Dynamic and longitudinal models I (05)
Chair: Rung-Ching Tsai, Wednesday 22nd July, 11.45 - 13.05, Castlereagh Room, Fisher Building.
Tom Lodewyckx, Francis Tuerlinckx, Peter Kuppens, Department of Psychology, University of Leuven, Belgium, Nicholas Allen, University of Melbourne, Australia, Lisa Sheeber, Oregon Research Institute, USA. Studying latent affective dynamics with a Bayesian state-space approach. (172) ♥
Wilfried Cools, Francis Tuerlinckx and Peter Kuppens, Research Group of Quantitative Psychology and Individual Differences, Katholieke Universiteit Leuven, Belgium. Modeling the individual specific oscillatory evolution of emotion in continuous time. (190)
Vassilis Vasdekis, Department of Statistics, Athens University of Economics and Business, Greece, Sylvia Cagnone, Department of Statistics, University of Bologna, Italy,Irini Moustaki, Department of Statistics, London School of Economics, UK, and . Full and limited information estimation methods for latent variable models for ordinal longitudinal data. (005)
Mark de-Rooij, Institute of Psychological Research, Leiden University, The Netherlands. Mixed effect ideal point models for the analysis of longitudinal multinomial data. (156)
ABSTRACTS
Studying latent affective dynamics with a Bayesian state-space approach. (172)
Tom Lodewyckx, Francis Tuerlinckx, Peter Kuppens, Nicholas Allen and Lisa Sheeber
In the last years, emotion research has been focusing on the conceptualization of emotions as multicomponential, dynamical systems. This development created a new set of challenging research questions, concerning for instance autoregressive dependencies (related to concepts of emotional homeostasis) or cross-lagged relations (related to the mutual influence of emotion components). In a first part, we want to introduce a state-space approach for the dynamical modeling of emotion components. It will be shown how Markov chain Monte Carlo methods are used to estimate the model parameters. Various model extensions are discussed (e.g. external covariates, regime-switching). In a second part, we apply this framework to high resolution psychophysiological and behavioral data obtained during emotionally evocative adolescent-parent interactions and illustrate how it can be used to obtain new insights in the dynamical nature of emotions.
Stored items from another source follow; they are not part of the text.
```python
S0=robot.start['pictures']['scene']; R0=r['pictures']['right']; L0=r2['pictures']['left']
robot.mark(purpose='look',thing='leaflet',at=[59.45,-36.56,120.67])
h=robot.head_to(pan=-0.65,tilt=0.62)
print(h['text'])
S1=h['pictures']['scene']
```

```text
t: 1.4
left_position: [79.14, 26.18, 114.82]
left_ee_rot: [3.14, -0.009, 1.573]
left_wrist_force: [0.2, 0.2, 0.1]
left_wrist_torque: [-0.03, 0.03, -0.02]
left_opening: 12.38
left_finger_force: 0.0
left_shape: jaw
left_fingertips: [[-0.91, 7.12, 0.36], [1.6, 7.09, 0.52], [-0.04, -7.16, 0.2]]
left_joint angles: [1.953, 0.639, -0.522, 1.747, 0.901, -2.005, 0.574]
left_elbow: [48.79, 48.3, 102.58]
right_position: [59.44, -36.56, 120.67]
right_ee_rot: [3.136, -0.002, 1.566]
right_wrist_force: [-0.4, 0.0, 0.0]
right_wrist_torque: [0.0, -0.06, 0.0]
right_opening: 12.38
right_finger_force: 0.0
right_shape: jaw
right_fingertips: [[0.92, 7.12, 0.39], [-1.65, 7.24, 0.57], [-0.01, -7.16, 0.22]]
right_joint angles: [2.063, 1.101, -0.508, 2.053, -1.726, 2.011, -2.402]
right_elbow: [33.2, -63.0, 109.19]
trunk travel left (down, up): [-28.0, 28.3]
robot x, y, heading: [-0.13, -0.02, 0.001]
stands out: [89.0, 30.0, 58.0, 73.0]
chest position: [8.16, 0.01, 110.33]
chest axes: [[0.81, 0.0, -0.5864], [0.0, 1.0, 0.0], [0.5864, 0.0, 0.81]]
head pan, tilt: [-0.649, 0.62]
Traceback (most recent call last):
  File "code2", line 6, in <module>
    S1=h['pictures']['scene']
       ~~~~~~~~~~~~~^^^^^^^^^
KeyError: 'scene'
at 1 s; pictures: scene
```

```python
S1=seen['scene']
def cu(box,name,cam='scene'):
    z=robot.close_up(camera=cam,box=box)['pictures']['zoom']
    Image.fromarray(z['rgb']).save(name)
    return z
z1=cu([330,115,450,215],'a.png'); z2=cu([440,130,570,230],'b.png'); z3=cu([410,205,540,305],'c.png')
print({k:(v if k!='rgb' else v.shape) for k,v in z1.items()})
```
Modeling the individual specific oscillatory evolution of emotion in continuous time. (190)
Wilfried Cools, Francis Tuerlinckx and Peter Kuppens
The change of emotion over time depends on both external influences and the internal dynamics of the emotion system, like self-regulating processes that are the focus of our paper. Self-regulating processes often elicit damped oscillations, which is also hypothesized to be the case for emotions. To investigate potential oscillations we propose a stochastic second-order differential equation, appropriately implying a continuous-time process. The link with discrete-time observations is made through a state-space representation with the model’s parameters estimated by optimizing a Kalman-filter based likelihood which flexibly incorporates irregularly spaced and individual-specific sampling schemes for panel data. The model allows for an hierarchical extension at the level of the regulatory process and is implemented in an existing R-package. The model is illustrated using panel data from an experience sampling study on the change in the two dimensions of core affect (valence and arousal) in which information about the impact and pleasantness of exogenous events is measured.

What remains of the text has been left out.